Noted Even though we call it design matrix, we allow
it to be both matrix
and data.frame
.
sim_count = rbind(sim_dat$numb_cond1, sim_dat$numb_cond2)
print(sim_count)
#> [,1] [,2] [,3]
#> [1,] 36 35 29
#> [2,] 271 279 250
#> [3,] 518 379 403
#> [4,] 152 220 228
#> [5,] 84 87 79
#> [6,] 259 203 238
#> [7,] 345 376 379
sim_design = data.frame(condition = c("g1", "g1", "g1", "g1", "g2", "g2", "g2"))
print(sim_design)
#> condition
#> 1 g1
#> 2 g1
#> 3 g1
#> 4 g1
#> 5 g2
#> 6 g2
#> 7 g2
dcats_GLM(sim_count, sim_design, similarity_mat = simil_mat)
#> $ceoffs
#> condition
#> cell_type_1 0.03661816
#> cell_type_2 -0.06993872
#> cell_type_3 0.05830053
#>
#> $coeffs_err
#> condition
#> cell_type_1 0.04897174
#> cell_type_2 0.02251655
#> cell_type_3 0.01511024
#>
#> $LR_vals
#> condition
#> cell_type_1 0.02731556
#> cell_type_2 0.21580226
#> cell_type_3 0.21884571
#>
#> $LRT_pvals
#> condition
#> cell_type_1 0.8687282
#> cell_type_2 0.6422572
#> cell_type_3 0.6399208
#>
#> $fdr
#> condition
#> cell_type_1 0.8687282
#> cell_type_2 0.8687282
#> cell_type_3 0.8687282
The ceoffs
indicates the estimated values of
coefficients, the coeffs_err
indicates the standard errors
of coefficients, the LRT_pvals
indicates the p-values
calculated from the likelihood ratio test, and the fdr
indicates the adjusted p-values given by Benjamini
& Hochberg method.
Noted: You might sometime receive a warning like
Possible convergence problem. Optimization process code: 10 (see ?optim).
It is caused by the low number of replicates and won’t influence the
final results.
When doing the differential abundance analysis in DCATS
,
we used generalized linear model assuming the cell counts follow
beta-binomial distribution. DCATS
provides p-values for
each cluster considering each factor in the design matrix. The default
model is comparing a model with only the tested factor and the null
model. In this case, factors are tested independently.

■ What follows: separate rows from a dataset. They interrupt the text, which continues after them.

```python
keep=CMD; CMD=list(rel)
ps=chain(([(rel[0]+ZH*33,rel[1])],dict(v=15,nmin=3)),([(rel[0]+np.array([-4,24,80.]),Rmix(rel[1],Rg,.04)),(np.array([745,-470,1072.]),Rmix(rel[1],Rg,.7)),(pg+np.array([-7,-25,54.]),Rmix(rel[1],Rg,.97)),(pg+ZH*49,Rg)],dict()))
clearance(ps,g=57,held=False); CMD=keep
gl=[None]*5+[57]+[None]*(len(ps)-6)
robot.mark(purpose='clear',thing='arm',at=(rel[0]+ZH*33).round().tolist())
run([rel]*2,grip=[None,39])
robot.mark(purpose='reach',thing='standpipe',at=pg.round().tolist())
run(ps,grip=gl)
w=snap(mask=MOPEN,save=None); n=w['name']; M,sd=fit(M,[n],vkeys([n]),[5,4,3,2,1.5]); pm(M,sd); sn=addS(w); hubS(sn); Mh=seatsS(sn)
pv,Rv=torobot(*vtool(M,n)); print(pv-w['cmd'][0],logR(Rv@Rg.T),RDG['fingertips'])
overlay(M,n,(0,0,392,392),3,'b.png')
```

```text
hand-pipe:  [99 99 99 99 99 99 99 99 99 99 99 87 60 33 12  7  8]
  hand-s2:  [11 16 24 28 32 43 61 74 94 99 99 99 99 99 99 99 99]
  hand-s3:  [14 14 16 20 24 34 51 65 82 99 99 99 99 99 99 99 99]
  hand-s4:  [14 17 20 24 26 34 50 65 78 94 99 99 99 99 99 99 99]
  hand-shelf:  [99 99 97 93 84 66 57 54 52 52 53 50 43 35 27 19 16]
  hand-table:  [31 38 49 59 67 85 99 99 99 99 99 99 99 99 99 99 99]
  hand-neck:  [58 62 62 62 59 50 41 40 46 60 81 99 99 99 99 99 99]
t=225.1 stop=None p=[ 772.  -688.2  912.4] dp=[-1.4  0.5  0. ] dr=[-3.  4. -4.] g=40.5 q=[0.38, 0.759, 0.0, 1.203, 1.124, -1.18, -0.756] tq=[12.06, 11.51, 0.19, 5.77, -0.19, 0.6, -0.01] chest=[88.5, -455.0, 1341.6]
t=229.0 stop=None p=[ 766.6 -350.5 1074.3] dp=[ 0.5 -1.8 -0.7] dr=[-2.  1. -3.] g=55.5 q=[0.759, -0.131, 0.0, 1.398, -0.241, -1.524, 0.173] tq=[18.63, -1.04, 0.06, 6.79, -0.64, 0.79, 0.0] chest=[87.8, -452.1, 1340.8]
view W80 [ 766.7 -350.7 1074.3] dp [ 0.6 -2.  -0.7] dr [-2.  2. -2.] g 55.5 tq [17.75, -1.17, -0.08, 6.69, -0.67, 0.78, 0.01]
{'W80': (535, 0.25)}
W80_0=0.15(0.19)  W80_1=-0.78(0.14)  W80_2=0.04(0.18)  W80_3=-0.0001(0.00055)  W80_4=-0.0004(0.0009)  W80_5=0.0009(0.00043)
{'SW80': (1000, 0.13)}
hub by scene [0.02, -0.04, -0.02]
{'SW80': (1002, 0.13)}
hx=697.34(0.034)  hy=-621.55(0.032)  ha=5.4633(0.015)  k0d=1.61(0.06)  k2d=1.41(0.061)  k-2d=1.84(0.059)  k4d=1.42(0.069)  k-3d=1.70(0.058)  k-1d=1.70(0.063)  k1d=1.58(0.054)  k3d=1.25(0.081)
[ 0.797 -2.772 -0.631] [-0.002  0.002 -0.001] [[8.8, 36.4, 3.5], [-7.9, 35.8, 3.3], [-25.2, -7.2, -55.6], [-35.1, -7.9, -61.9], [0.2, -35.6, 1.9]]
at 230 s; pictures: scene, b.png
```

We can also choose to compare the full model and a model without the tested factor. In this case, factors are tested when controlling the rest factors.
## add another factor for testing
set.seed(123)
sim_design = data.frame(condition = c("g1", "g1", "g1", "g1", "g2", "g2", "g2"),
gender = sample(c("Female", "Male"), 7, replace = TRUE))
dcats_GLM(sim_count, sim_design, similarity_mat = simil_mat, base_model='FULL')
#> $ceoffs
#> condition gender
#> cell_type_1 0.1948918 -0.38905567
#> cell_type_2 -0.1003737 0.06189625
#> cell_type_3 -0.1723531 0.40590706
#>
#> $coeffs_err
#> condition gender
#> cell_type_1 0.038697600 0.038557521
#> cell_type_2 0.028444685 0.028336834
#> cell_type_3 0.006653523 0.006539434
#>
#> $LR_vals
#> condition gender
#> cell_type_1 0.9040969 3.0970425
#> cell_type_2 0.3443648 0.1313372
#> cell_type_3 2.9828272 12.3257166
#>
#> $LRT_pvals
#> condition gender
#> cell_type_1 0.34168556 0.0784346670
#> cell_type_2 0.55732056 0.7170496021
#> cell_type_3 0.08415216 0.0004467604
#>
#> $fdr
#> condition gender
#> cell_type_1 0.5125283 0.168304321
#> cell_type_2 0.6687847 0.717049602
#> cell_type_3 0.1683043 0.002680562
When fitting the beta binomial model, we have a parameter ϕ to describe the over-dispersion of
data. The default setting of DCATS
is to fit ϕ for each cell type. This might
leads to over-fitting. Here we can use the getPhi
function
to estimate a global ϕ for all
cell types and set fixphi = TRUE
to apply this global ϕ to all cell types.
In this case, coeffs_err
is not available.
sim_design = data.frame(condition = c("g1", "g1", "g1", "g1", "g2", "g2", "g2"))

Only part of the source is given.